Il a été dit que ce mouvement reflétait l'ambiance d'après guerre, plutôt pessimiste, intellectuelle et ne sortant pas trop d'une certaine réserve sur le plan émotionnel. Il rencontrera le succès bien plus tard.

L'initiateur du mouvement est Miles davis, trompettiste (1926-1991). En 1948, il recrute des musiciens (Gerry Mulligan, John Lewis, Lee Konitz, mais aussi Gil Evans). Tous participeront à l'élaboration de "Birth of the Cool", Gil Evans étant l'arrangeur. Cet album va rester l'emblème du mouvement Cool, mis à part les enregistrements du quartet et du tentet de Mulligan.

En marge de cette école, il faut citer le pianiste Lennie Tristano qui, avec Lee Konitz et Warne Marsh va définir une esthétique Cool plus ascétique, qui se concentrera encore plus sur les lignes mélodiques des morceaux.

Mais le Cool Jazz c'est aussi le célèbre quintet de dave Brubeck et Paul Desmond.

Les représentants du Cool Jazz les plus connus sont donc: Miles Davis, Chet Baker, Gerry Mulligan, Lennie Tristano, Lee Konitz, Dave Brubeck et Stan Getz.


Le CoolJazz est souvent associé au mouvement "West Coast Jazz" joué en californie par des musiciens blancs travaillant dans les studios hollywoodiens. Parmi eux, Shorty Rogers, Chet Baker (trompettistes), et Shelty Mann (batteur).
En 1951, l'album de Rogers, "Modern Sounds" et les enregistrements de Gerry Mulligan avec son quartet sans piano avec Chet baker (1952) sont les plus représentatifs du genre.

Leurs influences: le Be Bop pour sa virtuosité et ses innovations), Lester Young (et son jeu détendu, Lennie Tristano (son expérience pré-free), le Swing de Count Basie, et les compositeurs du XXe siècle tels que Ravel et Debussy.
Ils savent lire les partitions et ont une solide formation musicale (contrepoint, harmonie, musicalité de l'interprétation). Les arrangements sont écrits et soignés, la musique écrite et l'improvisation sont intimement liées. D'autre part les formations incluent des instruments de l'orchestre symphonique tels que le Cor, le Tuba, ou le Hautbois. C'est un peu une fusion du jazz et du Classique.
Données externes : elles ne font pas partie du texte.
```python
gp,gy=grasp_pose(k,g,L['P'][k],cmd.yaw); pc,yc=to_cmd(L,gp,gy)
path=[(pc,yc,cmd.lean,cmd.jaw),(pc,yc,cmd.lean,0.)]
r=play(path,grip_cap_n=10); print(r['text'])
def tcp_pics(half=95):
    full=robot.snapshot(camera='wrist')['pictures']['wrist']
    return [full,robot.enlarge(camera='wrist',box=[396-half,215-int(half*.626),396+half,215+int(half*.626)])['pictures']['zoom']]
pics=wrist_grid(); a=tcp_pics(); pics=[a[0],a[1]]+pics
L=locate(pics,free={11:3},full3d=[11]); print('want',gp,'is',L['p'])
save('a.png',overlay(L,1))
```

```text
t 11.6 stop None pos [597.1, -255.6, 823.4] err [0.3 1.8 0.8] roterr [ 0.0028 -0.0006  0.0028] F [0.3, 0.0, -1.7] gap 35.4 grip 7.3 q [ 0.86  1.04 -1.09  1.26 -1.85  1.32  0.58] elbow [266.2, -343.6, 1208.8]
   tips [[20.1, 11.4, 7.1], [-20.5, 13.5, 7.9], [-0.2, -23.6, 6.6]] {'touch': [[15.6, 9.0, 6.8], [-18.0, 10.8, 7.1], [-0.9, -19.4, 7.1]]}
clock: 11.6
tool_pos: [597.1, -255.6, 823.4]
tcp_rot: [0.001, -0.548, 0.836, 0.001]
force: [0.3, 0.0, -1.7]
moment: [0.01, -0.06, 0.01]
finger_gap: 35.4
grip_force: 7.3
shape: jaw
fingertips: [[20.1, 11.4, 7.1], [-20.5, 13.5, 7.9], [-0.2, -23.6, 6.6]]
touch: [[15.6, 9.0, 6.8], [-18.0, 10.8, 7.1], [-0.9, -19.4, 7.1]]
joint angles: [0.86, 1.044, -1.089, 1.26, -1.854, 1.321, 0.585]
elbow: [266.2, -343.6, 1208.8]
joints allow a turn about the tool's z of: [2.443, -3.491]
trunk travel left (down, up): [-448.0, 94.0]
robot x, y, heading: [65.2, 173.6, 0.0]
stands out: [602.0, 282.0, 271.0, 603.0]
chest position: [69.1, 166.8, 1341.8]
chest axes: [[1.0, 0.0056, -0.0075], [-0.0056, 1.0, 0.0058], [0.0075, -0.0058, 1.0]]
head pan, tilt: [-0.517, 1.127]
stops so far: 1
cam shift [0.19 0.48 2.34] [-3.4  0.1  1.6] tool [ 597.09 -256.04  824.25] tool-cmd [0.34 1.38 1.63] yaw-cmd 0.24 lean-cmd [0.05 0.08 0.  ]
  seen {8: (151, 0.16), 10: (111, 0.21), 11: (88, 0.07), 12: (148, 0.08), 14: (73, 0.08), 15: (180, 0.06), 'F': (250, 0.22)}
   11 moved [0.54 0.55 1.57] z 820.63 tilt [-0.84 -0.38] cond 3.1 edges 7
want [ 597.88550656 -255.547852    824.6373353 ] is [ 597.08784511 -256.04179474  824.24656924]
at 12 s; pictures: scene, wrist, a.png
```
L'album "Birth of the Cool" , en deux sessions fut enregistré en 1949 et 1950. La formation: un nonette (9 musiciens, dont Miles davis, Gerry Mulligan, Bill Barber, John Lewis, Lee Konitz et Kenny Clarke). Les arrangements sont de Gil Evans. L'album fut un échec commercial, bien qu'il ait inspiré des générations de musiciens par la suite, y compris le style "acidjazz" des groupes comme Portishead ou Massive Attack, mais aussi Björk ou Jamiroquai.
Cet album marque un tournant essentiel dans l'histoire du Jazz. Miles davis, lors de son voyage en Europe à Paris a découvert l'existentialisme, il en résulte une méfiance et une remise en question de l'expression jusque là plutôt extravertie des sentiments. Miles davis va rechercher un nouveau son. Il voudrait réconcilier le raffinement du Big Band et la tranparence des petites formations. L'orchestration sera donc légère (trombone, tuba, cors, saxophones). Cela donnera naissance à une musique calme, cristalline mais non privée d'énergie, simplement elle est plus abstraite, plus intellectuelle, plus "froide". Les solos mettent en valeur le son global de la formation plutôt que l'interprète soliste. La notion de temps (carrures, tempo) aussi est changée. Cela se voit particulièrement sur 2 compositions: "Jeru" et "Godchild". La carrure habituelle de 4 temps du jazz disparaît, le nombre impair de temps ou de mesures introduit une asymétrie dans la forme, il y a donc une fusion de l'arrangement et de l'improvisation, comme je l'ai dit. Jusque là on n'avait pas trop touché au cadre des morceaux, sauf peut-être Ellington qui associait ses standards à de grandes formes classiques comme le concerto, la symphonie, etc).